I have recently done an experiment on a precision rectification circuit and got some rough conclusions. Considering that the precision rectifier circuit is a common circuit, the results of this experiment can provide some reference information.

The experimental circuit is as follows. The operational amplifier is AD8048, the main parameters are: large signal bandwidth of 160MHz, slew rate of 1000V / us. The diode is an SD101, Schottky diode with a reverse recovery time of 1ns. All resistor values are determined by reference to the AD8048 data sheet.

Step 1:

The first step of the experiment: disconnect D2 in the above circuit, short circuit D1, and detect the large signal frequency response of the operational amplifier itself. The input signal peak is kept at around 1V, the frequency is changed from 1MHz to 100MHz, the input and output amplitudes are measured with an oscilloscope, and the voltage gain is calculated. The results are as follows:

In the frequency range of 1M to 100M, the waveform has no observable significant distortion.

The gain changes are as follows: 1M-1.02, 10M-1.02, 35M-1.06, 50M-1.06, 70M-1.04, 100M-0.79.

It can be seen that the large signal closed-loop 3 dB cutoff frequency of this op amp is about a little more than 100 MHz. This result is basically in line with the large signal frequency response curve given in the AD8048 manual.

Step 2:

In the second step of the experiment, two diodes SD101A were added. The input signal amplitude remains at around 1V peak while measuring the input and output. After observing the output waveform, the oscilloscope's measurement function is also used to measure the effective value of the input signal and the period average of the output signal, and calculate their ratio. The results are as follows (data is frequency, output mean mV, input rms mV, and their ratio: output average / input rms):

100kHz, 306, 673, 0.45

1MHz, 305, 686, 0.44

5MHz, 301, 679, 0.44

10MHz, 285, 682, 0.42

20MHz, 253, 694, 0.36

30MHz, 221, 692, 0.32

50MHz, 159, 690, 0.23

80MHz, 123, 702, 0.18

100MHz, 80, 710, 0.11

It can be seen that the circuit can achieve good rectification at low frequencies, but as the frequency increases, the rectification accuracy gradually decreases. If the output is based on 100 kHz, the output has dropped by 3 dB at approximately 30 MHz.
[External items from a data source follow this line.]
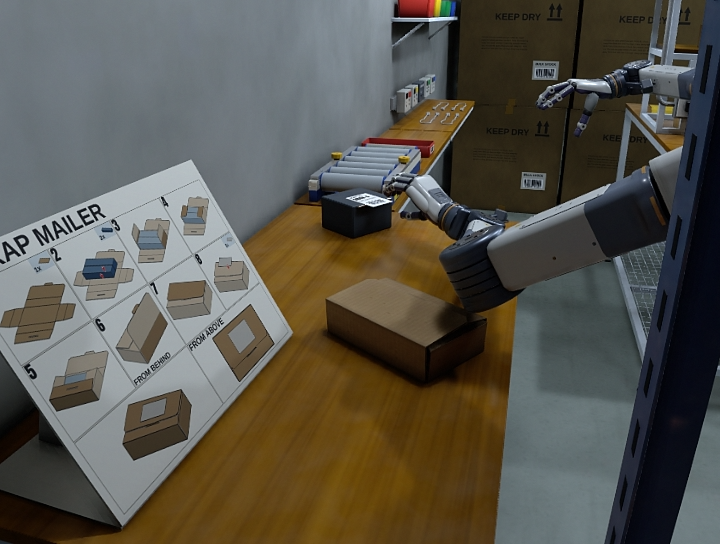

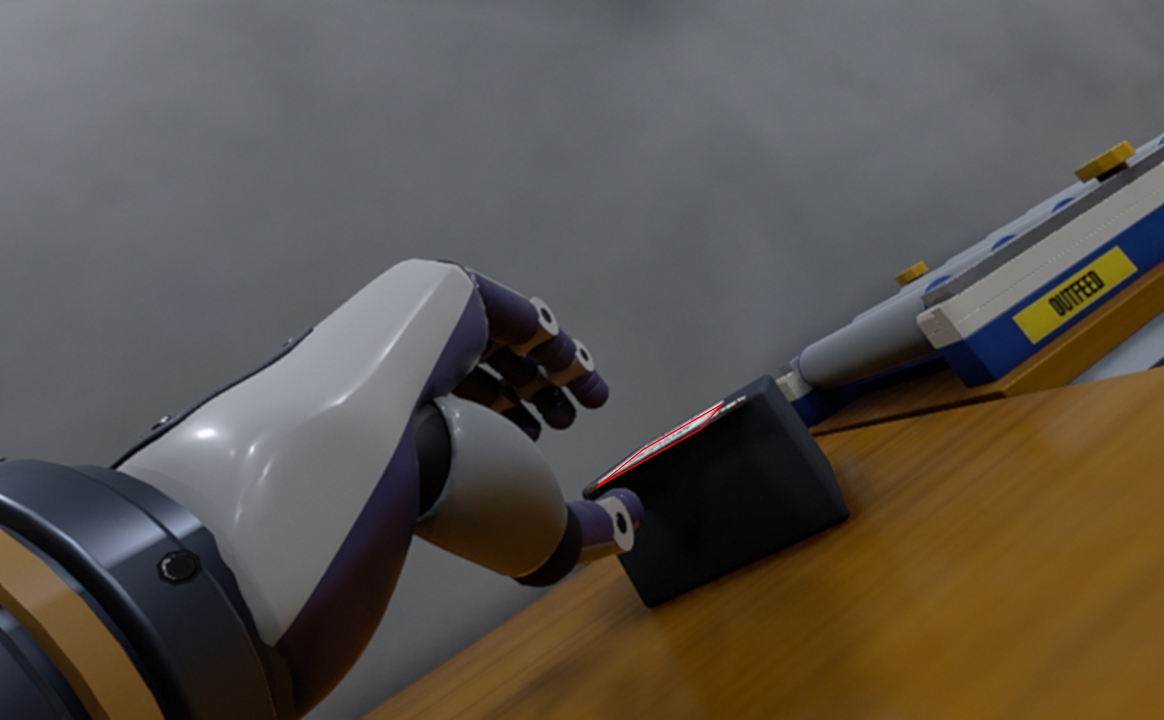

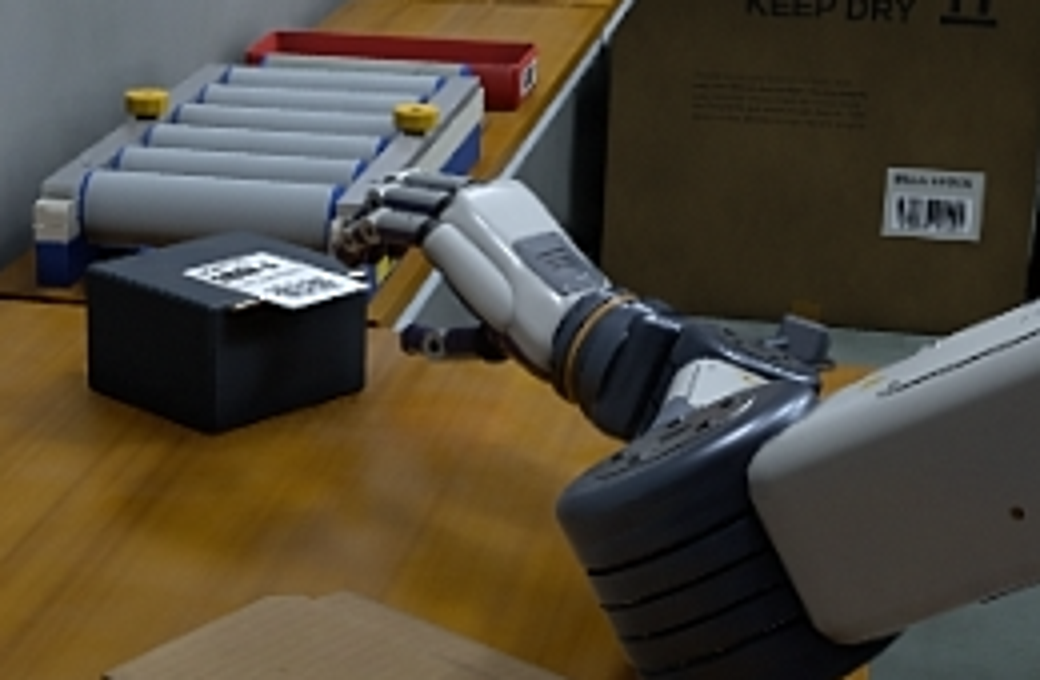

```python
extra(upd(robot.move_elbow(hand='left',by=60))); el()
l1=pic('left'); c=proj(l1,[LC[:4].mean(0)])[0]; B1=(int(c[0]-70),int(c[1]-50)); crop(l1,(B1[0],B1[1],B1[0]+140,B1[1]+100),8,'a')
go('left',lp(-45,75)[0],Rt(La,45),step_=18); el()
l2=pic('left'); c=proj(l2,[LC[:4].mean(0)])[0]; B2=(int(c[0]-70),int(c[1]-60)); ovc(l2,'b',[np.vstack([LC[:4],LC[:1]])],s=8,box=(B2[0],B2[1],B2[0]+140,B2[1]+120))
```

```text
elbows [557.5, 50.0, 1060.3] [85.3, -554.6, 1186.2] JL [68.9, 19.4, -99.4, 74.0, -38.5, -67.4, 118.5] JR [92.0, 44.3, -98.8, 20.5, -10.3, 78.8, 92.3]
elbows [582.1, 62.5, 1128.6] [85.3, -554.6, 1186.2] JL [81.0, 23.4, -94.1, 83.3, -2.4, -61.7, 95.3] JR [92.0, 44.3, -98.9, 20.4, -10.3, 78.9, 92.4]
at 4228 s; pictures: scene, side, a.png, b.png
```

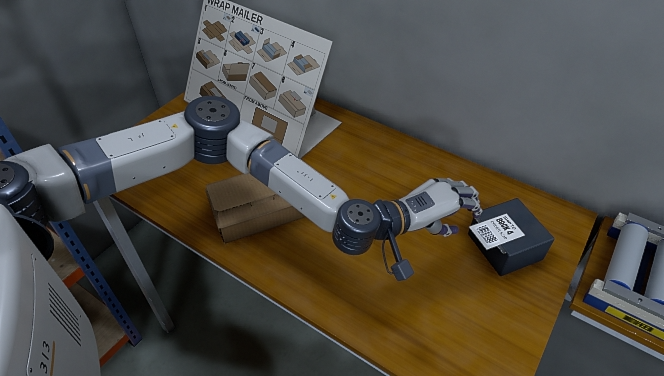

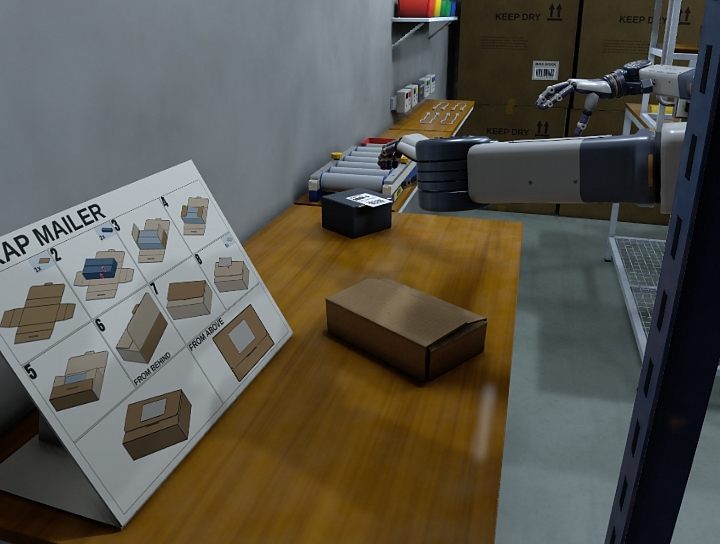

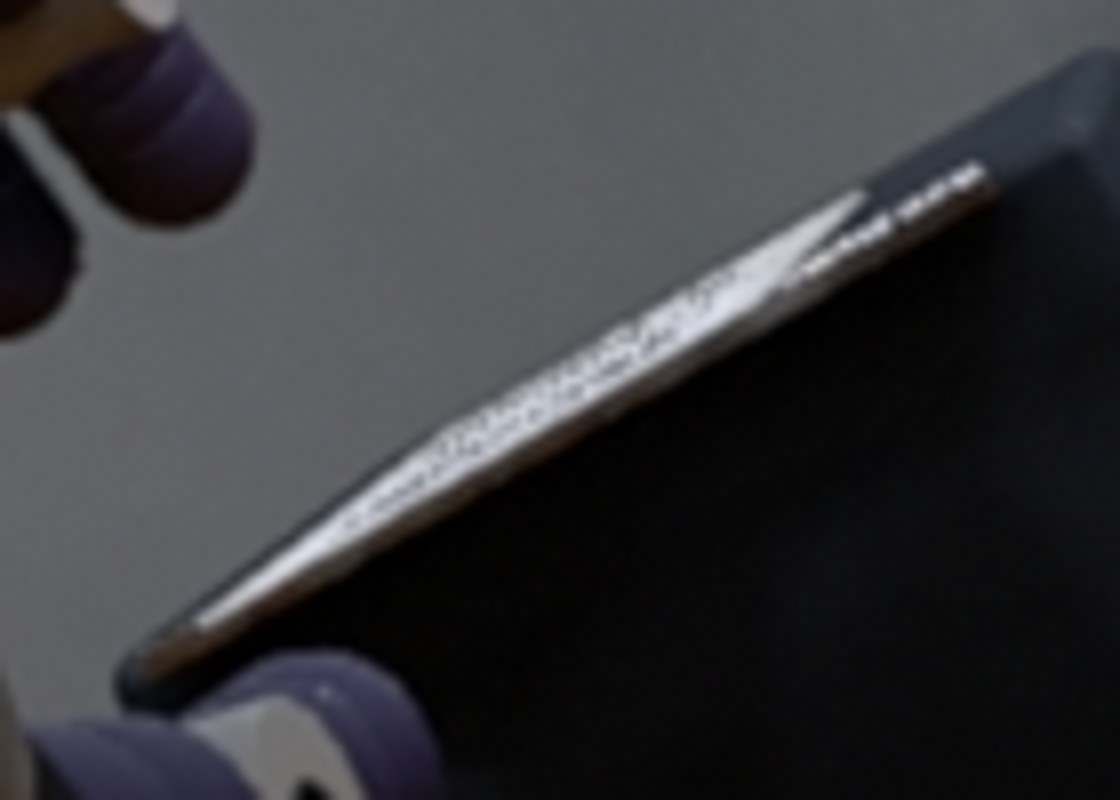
The large-signal unity gain bandwidth of the AD8048 op amp is 160MHz. The noise gain of this circuit is 2, so the closed-loop bandwidth is about 80MHz (described earlier, the actual experimental result is slightly larger than 100MHz). The average output of the rectified output drops by 3 dB, which is approximately 30 MHz, less than one-third of the closed-loop bandwidth of the circuit under test. In other words, if we want to make a precision rectifier circuit with a flatness of less than 3dB, the closed-loop bandwidth of the circuit should be at least three times higher than the highest frequency of the signal.

Below is the test waveform. The yellow waveform is the waveform of the input terminal vi, and the blue waveform is the waveform of the output terminal vo.

Step 3:

As the frequency increases, the signal period becomes smaller and smaller, and the gap accounts for an increasing proportion.

Step 4:

Observing the output of the op amp at this time (note that it is not vo) waveform, it can be found that the output waveform of the op amp has severe distortion before and after the output zero crossing. Below are the waveforms at the output of the op amp at 1MHz and 10MHz.

Step 5:

The previous waveform can be compared to the crossover distortion in the push-pull output circuit. An intuitive explanation is given below:

When the output voltage is high, the diode is fully turned on, at which point it has a substantially fixed tube voltage drop, and the output of the op amp is always one diode higher than the output voltage. At this point, the op amp works in a linear amplification state, so the output waveform is a good header wave.

At the moment the output signal crosses zero, one of the two diodes begins to pass from the conduction to the cutoff, while the other transitions from the off to the on. During this transition, the impedance of the diode is extremely large and can be approximated as an open circuit, so the op amp at this time does not work in a linear state, but close to the open loop. Under the input voltage, the op amp will change the output voltage at the maximum possible rate to bring the diode into conduction. However, the slew rate of the op amp is limited, and it is impossible to raise the output voltage to make the diode turn on in an instant. In addition, the diode has a transition time from on to off or from off to on. So there is a gap in the output voltage. From the waveform of the output of the op amp above, it can be seen how the operation of the zero-crossing of the output is "struggling" in an attempt to change the output voltage. Some materials, including textbooks, say that due to the deep negative feedback of the op amp, the nonlinearity of the diode is reduced to the original 1/AF. However, in fact, near the zero crossing of the output signal, since the op amp is close to the open loop, all the formulas for the negative feedback of the op amp are invalid, and the nonlinearity of the diode cannot be analyzed by the negative feedback principle.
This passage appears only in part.